Desa berinovasi ini merupakan program unggulan BRIN dalam bentuk bantuan pemerintah kepada masyarakat desa/kelurahan yang dapat digunakan untuk meningkatkan nilai tambah produk atau jasa unggulan daerah sehingga dapat memberi kontribusi bagi peningkatan perekonomian dan pemulihan ekonomi masyarakat. 

Di Koperasi Serba Usaha (KSU) Laing Sepakat, Kelurahan Laing, Kecamatan Tanjung Harapan, Kamis (18/11/2021) dilaksanakan program desa berinovasi melalui pendampingan dari Balitbang, Dinas Perdagangan KUKM Kota Solok,dan Science Techno Park (STP) Universitas Andalas, sekaligus launching produk-produk inovatif yang dihasilkan KSU Laing Sepakat dengan branding So Wangi

Hal yang membanggakan, pada tahun ini di Sumatera Barat terdapat tiga daerah yang menerima program desa berinovasi, Kota Solok, Bukittinggi dan Tanah Datar.

Pelaksana Tugas Direktur Pemanfaatan Riset dan Inovasi pada Kementerian/Lembaga, Masyarakat dan UMKM, Hardi Julendra mengatakan, program desa berinovasi bertujuan membangun kapasitas untuk kehidupan yang berkelanjutan, menghargai budaya dan menemukan peluang bisnis melalui pengembangan infrastruktur pedesaan, penerapan teknologi dan inovasi untuk pengembangan produk unggulan.

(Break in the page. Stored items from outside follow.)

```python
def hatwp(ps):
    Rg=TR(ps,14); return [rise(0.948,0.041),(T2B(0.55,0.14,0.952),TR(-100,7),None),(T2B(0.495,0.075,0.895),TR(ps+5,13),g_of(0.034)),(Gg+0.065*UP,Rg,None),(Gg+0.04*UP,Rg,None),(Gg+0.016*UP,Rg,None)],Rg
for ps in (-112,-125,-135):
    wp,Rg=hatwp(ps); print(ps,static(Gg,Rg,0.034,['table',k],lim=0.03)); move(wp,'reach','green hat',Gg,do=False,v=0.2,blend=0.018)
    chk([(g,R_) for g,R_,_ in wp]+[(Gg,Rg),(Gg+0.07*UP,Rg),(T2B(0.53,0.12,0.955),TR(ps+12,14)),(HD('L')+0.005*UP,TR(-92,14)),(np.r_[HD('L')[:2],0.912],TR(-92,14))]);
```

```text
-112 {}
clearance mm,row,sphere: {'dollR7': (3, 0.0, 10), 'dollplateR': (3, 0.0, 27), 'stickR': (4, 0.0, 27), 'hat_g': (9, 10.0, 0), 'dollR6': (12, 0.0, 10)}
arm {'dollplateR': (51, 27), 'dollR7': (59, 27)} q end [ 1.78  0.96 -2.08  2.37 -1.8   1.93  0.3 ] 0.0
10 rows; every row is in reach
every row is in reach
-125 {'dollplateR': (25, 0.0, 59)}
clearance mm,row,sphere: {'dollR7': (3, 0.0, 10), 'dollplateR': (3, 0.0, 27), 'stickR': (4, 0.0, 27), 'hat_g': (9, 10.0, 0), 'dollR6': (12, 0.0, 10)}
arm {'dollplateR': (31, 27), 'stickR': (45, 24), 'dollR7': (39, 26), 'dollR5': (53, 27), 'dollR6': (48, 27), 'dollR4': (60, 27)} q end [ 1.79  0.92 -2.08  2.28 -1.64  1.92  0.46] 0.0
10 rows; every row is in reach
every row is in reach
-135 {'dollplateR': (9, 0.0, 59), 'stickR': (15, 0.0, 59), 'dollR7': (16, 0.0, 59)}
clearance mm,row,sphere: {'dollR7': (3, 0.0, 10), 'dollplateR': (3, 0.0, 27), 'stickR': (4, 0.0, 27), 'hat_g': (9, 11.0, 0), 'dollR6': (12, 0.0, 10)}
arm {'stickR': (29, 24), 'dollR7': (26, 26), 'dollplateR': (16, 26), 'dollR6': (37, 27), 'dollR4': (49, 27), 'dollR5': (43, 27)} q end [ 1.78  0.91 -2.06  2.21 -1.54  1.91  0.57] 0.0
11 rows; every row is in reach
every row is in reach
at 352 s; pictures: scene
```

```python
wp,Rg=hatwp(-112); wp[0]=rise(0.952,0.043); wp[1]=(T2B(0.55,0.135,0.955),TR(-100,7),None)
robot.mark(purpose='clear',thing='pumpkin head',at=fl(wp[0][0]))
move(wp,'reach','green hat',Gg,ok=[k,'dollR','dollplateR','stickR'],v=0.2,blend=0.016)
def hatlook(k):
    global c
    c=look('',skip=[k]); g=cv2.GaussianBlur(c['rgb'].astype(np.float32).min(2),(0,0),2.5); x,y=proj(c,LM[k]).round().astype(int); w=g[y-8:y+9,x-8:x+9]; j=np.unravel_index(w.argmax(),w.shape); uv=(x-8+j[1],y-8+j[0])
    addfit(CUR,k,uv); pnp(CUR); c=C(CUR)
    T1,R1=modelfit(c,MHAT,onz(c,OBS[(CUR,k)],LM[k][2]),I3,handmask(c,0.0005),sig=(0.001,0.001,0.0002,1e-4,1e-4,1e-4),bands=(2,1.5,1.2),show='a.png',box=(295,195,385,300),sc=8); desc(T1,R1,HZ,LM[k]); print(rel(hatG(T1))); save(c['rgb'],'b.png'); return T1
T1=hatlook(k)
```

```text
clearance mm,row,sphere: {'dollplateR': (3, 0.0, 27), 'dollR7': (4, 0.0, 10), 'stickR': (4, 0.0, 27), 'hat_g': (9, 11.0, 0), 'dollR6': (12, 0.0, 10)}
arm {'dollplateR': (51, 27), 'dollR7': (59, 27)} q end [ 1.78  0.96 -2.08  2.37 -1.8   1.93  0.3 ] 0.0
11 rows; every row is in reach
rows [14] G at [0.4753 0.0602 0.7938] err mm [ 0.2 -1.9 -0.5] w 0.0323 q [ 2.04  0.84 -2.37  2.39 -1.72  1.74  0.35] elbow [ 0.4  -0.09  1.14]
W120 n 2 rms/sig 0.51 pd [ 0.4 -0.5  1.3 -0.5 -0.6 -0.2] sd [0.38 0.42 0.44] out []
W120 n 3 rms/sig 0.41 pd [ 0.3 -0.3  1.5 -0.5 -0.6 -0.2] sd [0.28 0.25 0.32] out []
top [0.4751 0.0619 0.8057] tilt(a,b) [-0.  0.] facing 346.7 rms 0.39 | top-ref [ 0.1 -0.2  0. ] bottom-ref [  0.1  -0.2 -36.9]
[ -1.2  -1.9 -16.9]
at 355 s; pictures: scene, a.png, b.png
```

Selanjutnya, membangun keterampilan dan kompetensi, melalui sinergi komunitas dan masyarakat, dunia usaha, akademisi dan pemerintah serta pemerintah daerah. 

"Kita mengusulkan kepada wali kota agar dapat dibangun Pusat Studi Minyak Atsiri di Kota Solok. Pusat studi ini nantinya dapat bermanfaat untuk mendukung pengembangan minyak atsiri dari hulu ke hilir, bahkan dapat dimanfaatkan nantinya oleh mahasiswa, akademisi, maupun praktisi yang memiliki minat terhadap minyak atsiri," sebutnya.

Wali kota diwakili Asisten II Jefrizal, mengucapkan terima kasih atas program BRIN yang dilaksanakan di Kota Solok. 

Keberhasilan pelaksanaan program desa berinovasi dapat berlanjut serta tidak hanya untuk pengembangan produk-produk berbahan minyak atsiri saja, karena banyak produk unggulan daerah yang membutuhkan intervensi pemerintah dan akademisi dalam kerangka triple helix yang membutuhkan sentuhan kreativitas, alih teknologi dan inovasi.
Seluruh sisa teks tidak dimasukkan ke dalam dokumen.